A full-wave rectifier circuit is driven by a sinusoidal input voltage with Vrms=15V and frequency 50Hz. If the load resistance is 100Ω, with a filter capacitance of 1.5mF? (Assume the diodes to be ideal, with Von=0V.)
what is the maximum instantaneous reverse voltage (approximately) across each diode?
Assuming a center-tapped transformer is used for the secondary winding,
Vp = Vrms * sqrt(2) = (15/2) * 1.414 = 10.61 Volts = Peak inverse voltage of each diode.
Note: Each diode sees 1/2 of the 15-volt rms supply.
Correction: The output voltage should be added to Vp. The max. possible voltage across the capacitor is 10.61 volts. Therefore, Vpmax = 2*(-10.61) = -21.2 Volts.

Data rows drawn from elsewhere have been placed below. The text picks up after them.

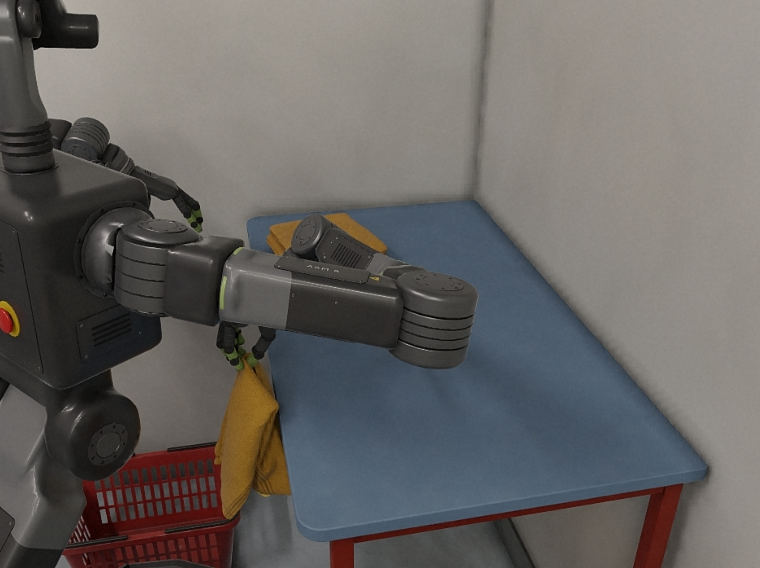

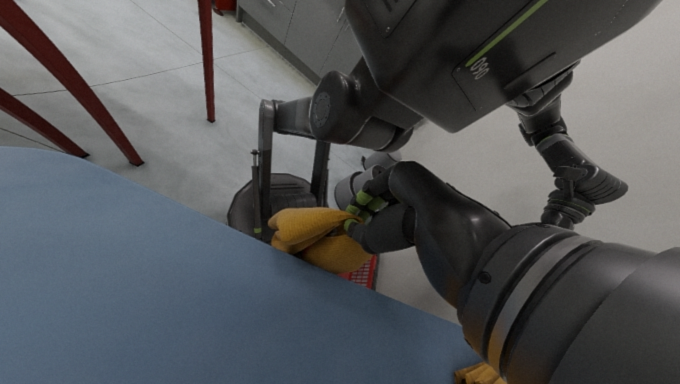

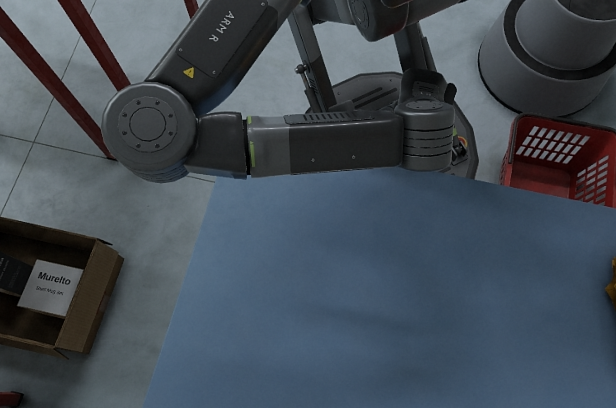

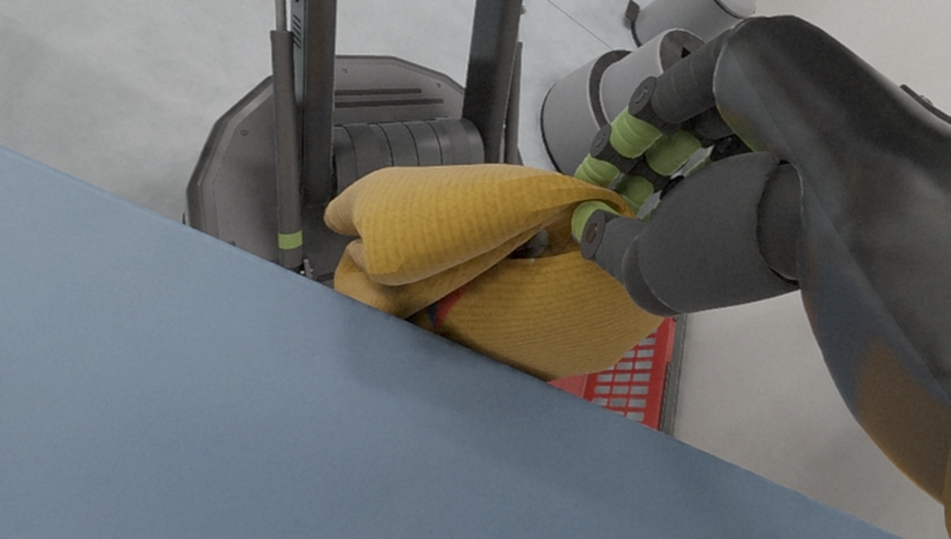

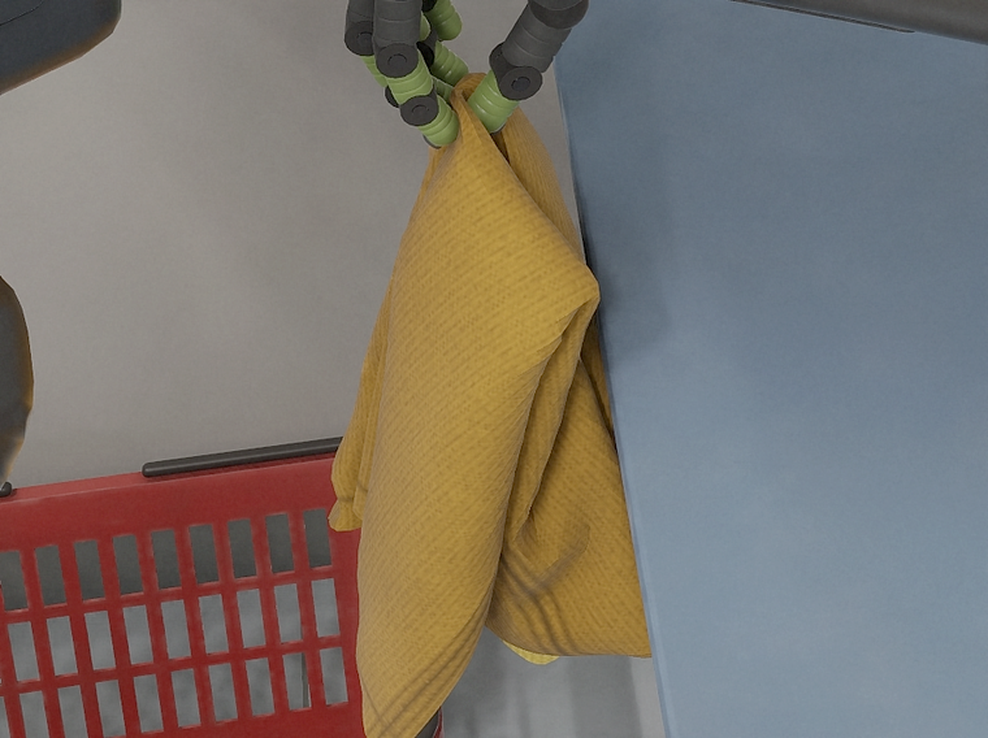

To find the maximum instantaneous reverse voltage across each diode in a full-wave rectifier circuit, we need to consider how the circuit works.
In a full-wave rectifier circuit, the input sinusoidal voltage is converted into a rectified output voltage. The diodes in the rectifier circuit play a crucial role in this conversion. When the input voltage is positive, one diode conducts and allows current to flow through the load resistance. When the input voltage is negative, the other diode conducts and allows current to flow through the load resistance in the opposite direction.
To calculate the maximum instantaneous reverse voltage across each diode, we need to determine when the diode starts to conduct. In this case, since the diodes are ideal with a Von (threshold voltage) of 0V, they start conducting when the reverse voltage across them reaches 0V.
The reverse voltage across each diode can be calculated as follows:
Reverse Voltage = |Peak Input Voltage - Forward Voltage Drop|
To find the peak input voltage, we can use the formula:
Peak Input Voltage = √2 × Vrms
Given that Vrms = 15V, we can calculate the peak input voltage as follows:
Peak Input Voltage = √2 × 15V ≈ 21.21V
Since the diodes are ideal with a Von of 0V, the forward voltage drop is also 0V.
Therefore, the maximum instantaneous reverse voltage across each diode is approximately:
Reverse Voltage = |21.21V - 0V| = 21.21V
Hence, the maximum instantaneous reverse voltage across each diode is approximately 21.21V.